My own recollections are that this occurred to Mas on more than one occasion, once of which incidents has been discussed extensively both in this Forum and in TGZ.

Not for nuthin', but I was once similarly cited in an Amicus brief filed by Dave Kopel a dozen or so years back… oddly (and embarrassingly), it was a grind-it-out "round-up" piece I did for Shooting Industry, otherwise notably only as being the very first anything I ever did on a PC after my Epson QX-10 went up in a puff of blue smoke two weeks shy of it's tenth birthday! Didn't even have a compatible printer yet, so it was sent in on a 5¼-inch floppy… it was at that point I began to see the possibilities of the digital age! (Only it wasn't referred to as "digital" yet.)
 
#10 ·
Never underestimate Br'er Mas.

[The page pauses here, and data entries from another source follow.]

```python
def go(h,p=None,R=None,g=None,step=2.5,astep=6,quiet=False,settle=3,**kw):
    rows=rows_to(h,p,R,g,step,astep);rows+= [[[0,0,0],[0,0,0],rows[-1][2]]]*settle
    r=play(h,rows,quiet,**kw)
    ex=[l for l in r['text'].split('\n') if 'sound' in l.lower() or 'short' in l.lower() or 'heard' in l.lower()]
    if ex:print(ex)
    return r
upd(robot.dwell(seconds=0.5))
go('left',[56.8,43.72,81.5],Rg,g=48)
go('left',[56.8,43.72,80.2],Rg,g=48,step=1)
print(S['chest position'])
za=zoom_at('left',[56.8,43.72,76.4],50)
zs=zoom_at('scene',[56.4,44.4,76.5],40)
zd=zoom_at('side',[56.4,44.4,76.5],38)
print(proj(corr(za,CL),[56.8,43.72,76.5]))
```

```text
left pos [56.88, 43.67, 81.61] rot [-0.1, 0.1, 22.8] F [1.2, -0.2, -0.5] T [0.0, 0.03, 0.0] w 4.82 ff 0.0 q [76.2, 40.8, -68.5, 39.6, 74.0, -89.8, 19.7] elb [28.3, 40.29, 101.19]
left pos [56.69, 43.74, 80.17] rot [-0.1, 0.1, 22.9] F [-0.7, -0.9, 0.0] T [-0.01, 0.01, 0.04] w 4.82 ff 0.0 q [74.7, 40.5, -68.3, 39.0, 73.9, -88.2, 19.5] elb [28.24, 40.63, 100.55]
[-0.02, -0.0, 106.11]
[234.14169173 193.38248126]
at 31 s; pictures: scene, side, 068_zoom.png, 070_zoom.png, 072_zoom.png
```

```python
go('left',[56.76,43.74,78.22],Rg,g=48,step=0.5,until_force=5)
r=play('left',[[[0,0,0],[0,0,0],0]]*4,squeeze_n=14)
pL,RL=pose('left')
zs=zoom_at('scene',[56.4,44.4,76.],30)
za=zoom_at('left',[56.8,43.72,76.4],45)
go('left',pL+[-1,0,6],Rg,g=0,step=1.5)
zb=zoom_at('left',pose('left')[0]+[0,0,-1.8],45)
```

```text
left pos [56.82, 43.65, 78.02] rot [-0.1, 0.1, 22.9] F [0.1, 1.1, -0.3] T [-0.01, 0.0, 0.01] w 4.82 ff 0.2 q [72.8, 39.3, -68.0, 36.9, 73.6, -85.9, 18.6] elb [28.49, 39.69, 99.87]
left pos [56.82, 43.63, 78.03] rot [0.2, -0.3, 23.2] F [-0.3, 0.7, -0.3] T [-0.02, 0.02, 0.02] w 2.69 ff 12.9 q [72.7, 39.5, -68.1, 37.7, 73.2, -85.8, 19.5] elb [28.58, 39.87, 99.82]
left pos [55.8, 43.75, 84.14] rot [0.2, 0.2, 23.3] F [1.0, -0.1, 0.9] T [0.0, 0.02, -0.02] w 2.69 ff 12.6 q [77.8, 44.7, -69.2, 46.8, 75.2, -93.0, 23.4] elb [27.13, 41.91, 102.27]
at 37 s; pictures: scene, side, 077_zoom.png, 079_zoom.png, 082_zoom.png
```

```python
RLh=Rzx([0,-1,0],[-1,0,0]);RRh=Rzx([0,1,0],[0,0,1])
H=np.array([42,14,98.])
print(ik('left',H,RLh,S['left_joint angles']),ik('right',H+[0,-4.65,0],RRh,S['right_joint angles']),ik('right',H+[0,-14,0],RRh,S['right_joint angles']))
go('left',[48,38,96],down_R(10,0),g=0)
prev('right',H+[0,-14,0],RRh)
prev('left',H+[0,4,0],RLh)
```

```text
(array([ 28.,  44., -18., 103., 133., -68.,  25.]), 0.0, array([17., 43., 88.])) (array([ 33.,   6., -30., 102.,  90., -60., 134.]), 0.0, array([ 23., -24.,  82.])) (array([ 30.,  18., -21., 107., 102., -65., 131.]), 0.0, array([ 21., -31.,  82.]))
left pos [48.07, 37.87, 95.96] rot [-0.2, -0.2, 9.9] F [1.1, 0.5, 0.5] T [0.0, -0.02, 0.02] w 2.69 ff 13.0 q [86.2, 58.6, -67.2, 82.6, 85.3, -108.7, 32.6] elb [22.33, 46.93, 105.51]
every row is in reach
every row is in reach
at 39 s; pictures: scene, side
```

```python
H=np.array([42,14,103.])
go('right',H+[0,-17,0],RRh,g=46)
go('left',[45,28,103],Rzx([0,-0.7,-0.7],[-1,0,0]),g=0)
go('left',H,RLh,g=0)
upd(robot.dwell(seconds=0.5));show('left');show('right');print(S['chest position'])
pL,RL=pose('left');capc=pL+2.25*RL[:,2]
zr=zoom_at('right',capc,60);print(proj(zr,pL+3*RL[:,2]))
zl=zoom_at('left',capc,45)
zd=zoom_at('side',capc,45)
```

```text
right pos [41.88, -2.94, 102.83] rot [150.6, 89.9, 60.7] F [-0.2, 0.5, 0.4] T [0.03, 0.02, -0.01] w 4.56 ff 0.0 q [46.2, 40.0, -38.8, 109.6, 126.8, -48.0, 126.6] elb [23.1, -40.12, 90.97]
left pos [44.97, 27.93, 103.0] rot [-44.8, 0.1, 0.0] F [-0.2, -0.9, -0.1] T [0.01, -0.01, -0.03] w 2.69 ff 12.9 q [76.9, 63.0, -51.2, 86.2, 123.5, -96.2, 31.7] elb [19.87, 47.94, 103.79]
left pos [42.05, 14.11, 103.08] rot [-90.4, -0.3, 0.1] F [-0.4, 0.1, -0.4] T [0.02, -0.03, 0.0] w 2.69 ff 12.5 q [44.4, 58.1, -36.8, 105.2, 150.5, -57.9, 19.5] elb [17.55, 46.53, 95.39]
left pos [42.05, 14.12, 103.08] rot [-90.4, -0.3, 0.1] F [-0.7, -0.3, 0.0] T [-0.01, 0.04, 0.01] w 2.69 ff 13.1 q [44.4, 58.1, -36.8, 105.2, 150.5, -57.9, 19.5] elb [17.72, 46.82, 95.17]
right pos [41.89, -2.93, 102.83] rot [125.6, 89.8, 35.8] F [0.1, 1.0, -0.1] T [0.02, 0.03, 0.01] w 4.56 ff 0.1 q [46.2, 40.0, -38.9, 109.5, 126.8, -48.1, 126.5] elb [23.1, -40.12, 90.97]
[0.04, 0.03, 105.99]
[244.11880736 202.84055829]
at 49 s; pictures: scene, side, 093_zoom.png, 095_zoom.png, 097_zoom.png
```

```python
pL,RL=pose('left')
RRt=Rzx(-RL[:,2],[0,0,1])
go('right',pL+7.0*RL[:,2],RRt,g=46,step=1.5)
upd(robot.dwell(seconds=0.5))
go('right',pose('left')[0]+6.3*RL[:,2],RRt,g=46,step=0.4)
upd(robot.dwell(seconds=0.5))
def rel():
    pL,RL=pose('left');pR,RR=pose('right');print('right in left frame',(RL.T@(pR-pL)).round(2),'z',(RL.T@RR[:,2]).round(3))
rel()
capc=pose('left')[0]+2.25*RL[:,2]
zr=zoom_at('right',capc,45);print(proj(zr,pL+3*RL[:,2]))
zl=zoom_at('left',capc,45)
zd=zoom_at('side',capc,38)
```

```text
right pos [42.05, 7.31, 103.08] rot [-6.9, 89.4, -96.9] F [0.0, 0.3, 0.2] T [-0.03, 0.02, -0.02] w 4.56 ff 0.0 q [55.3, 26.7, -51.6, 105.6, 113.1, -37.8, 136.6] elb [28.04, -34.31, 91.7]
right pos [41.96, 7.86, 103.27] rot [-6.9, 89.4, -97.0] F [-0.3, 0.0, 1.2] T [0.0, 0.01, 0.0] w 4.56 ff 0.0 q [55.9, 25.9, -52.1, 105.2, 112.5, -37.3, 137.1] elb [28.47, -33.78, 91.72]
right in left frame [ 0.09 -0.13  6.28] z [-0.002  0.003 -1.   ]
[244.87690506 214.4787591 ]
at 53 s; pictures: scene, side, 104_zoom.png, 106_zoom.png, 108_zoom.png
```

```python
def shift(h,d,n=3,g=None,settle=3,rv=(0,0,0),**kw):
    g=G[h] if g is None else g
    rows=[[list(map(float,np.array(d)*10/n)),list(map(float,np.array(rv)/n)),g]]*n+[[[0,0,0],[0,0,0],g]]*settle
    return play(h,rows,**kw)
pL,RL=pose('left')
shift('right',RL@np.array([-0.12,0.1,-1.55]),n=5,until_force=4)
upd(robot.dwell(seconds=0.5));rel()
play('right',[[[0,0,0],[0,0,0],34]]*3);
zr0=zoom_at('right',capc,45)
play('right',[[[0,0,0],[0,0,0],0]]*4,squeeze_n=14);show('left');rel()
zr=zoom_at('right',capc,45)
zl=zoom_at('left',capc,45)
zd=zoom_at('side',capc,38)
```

I once asked him, in a mock prosecutorial tone, why, if he was so concerned with safety and survival, he smoked. I don't remember his exact answer, but he had one--and it was fast and clever and good, too.
 
#12 ·
Re: So...

spwenger said:
...did he convince you to take up smoking to enhance your own safety and survival? :)
Too late. :oops:

Like Norm MacDonald, I started smoking young "because I thought it would make me look cool. And gosh-darn it, it did."